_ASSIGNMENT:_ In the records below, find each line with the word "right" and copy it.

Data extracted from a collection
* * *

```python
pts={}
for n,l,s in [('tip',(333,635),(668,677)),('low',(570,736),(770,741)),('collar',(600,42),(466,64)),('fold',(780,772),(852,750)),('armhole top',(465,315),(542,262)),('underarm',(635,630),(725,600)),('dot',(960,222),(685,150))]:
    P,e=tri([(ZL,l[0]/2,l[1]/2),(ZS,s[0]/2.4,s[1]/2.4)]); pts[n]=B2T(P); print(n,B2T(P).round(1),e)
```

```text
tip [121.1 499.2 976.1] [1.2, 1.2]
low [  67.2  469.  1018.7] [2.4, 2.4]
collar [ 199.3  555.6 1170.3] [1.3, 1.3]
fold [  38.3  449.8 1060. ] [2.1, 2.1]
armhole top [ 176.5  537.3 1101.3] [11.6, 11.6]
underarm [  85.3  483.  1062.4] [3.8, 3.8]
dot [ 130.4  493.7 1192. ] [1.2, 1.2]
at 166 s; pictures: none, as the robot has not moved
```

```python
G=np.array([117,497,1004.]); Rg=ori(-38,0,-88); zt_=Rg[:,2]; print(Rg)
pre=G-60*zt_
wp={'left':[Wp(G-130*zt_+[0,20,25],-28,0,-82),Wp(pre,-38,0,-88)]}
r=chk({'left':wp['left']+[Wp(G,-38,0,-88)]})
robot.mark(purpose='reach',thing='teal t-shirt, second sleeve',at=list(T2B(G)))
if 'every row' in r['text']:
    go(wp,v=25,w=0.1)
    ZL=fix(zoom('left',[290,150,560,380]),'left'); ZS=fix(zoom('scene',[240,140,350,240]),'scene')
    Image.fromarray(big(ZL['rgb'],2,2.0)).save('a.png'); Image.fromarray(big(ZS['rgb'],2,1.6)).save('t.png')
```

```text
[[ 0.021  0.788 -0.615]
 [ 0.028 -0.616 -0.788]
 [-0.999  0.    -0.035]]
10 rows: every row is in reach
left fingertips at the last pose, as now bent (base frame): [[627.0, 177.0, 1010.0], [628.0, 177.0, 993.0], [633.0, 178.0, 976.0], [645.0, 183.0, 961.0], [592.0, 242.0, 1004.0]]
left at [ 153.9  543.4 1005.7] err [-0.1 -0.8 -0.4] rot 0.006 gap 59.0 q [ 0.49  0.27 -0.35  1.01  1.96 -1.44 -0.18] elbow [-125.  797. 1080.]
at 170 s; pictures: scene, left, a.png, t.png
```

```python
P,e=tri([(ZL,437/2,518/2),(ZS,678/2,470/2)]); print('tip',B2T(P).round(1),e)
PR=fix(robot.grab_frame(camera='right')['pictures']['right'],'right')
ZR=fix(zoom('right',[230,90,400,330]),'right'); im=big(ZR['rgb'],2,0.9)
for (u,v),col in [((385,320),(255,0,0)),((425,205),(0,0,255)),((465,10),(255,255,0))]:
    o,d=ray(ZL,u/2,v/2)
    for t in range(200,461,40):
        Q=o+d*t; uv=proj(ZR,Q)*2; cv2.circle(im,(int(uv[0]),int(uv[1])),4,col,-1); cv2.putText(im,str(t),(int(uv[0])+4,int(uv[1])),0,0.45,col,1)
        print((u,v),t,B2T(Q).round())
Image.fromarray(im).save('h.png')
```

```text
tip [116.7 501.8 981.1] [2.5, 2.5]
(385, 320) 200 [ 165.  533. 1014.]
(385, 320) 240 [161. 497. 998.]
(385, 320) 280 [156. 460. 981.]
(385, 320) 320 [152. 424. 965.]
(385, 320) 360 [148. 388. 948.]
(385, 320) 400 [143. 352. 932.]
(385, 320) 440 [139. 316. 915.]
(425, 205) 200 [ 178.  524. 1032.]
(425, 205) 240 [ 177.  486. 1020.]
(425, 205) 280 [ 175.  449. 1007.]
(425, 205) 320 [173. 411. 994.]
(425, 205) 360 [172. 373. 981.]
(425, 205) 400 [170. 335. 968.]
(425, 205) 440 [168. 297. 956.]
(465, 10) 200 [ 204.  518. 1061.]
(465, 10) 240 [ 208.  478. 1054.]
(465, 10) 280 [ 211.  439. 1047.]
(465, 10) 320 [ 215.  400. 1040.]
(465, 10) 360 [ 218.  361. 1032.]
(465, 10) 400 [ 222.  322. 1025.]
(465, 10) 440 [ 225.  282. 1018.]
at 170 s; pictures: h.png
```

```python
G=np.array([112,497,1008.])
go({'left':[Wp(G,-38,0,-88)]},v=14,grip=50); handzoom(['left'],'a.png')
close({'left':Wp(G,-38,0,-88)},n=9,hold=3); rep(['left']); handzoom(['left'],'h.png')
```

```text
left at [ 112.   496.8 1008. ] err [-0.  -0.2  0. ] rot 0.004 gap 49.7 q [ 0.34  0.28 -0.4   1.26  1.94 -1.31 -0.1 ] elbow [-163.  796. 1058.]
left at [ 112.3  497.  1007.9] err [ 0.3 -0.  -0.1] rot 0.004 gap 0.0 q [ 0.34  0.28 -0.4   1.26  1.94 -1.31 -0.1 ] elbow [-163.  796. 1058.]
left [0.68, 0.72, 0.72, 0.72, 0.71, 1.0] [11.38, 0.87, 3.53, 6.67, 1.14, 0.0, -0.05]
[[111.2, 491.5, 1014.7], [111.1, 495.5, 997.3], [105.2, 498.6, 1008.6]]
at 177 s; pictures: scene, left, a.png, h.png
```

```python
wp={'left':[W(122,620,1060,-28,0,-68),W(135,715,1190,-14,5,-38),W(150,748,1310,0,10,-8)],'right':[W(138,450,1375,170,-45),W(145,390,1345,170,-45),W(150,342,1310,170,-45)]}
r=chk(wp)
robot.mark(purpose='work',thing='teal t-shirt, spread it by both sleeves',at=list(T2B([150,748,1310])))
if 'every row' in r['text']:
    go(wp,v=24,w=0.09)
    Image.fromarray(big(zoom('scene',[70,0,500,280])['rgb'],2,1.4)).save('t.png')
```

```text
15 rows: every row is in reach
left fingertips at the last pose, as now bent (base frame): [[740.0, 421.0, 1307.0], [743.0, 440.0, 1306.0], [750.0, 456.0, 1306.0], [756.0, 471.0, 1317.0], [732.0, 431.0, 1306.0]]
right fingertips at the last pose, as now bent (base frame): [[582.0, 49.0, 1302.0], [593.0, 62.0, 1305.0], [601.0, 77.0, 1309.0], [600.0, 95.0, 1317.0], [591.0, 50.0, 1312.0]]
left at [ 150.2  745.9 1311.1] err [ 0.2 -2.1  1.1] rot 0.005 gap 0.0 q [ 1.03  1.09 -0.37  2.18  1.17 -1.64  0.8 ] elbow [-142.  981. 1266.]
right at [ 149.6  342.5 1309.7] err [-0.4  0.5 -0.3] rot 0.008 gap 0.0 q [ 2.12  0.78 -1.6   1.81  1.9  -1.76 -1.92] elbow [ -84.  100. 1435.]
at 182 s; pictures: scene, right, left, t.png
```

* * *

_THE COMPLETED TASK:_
PR=fix(robot.grab_frame(camera='right')['pictures']['right'],'right')
ZR=fix(zoom('right',[230,90,400,330]),'right'); im=big(ZR['rgb'],2,0.9)
wp={'left':[W(122,620,1060,-28,0,-68),W(135,715,1190,-14,5,-38),W(150,748,1310,0,10,-8)],'right':[W(138,450,1375,170,-45),W(145,390,1345,170,-45),W(150,342,1310,170,-45)]}
right fingertips at the last pose, as now bent (base frame): [[582.0, 49.0, 1302.0], [593.0, 62.0, 1305.0], [601.0, 77.0, 1309.0], [600.0, 95.0, 1317.0], [591.0, 50.0, 1312.0]]
right at [ 149.6  342.5 1309.7] err [-0.4  0.5 -0.3] rot 0.008 gap 0.0 q [ 2.12  0.78 -1.6   1.81  1.9  -1.76 -1.92] elbow [ -84.  100. 1435.]
at 182 s; pictures: scene, right, left, t.png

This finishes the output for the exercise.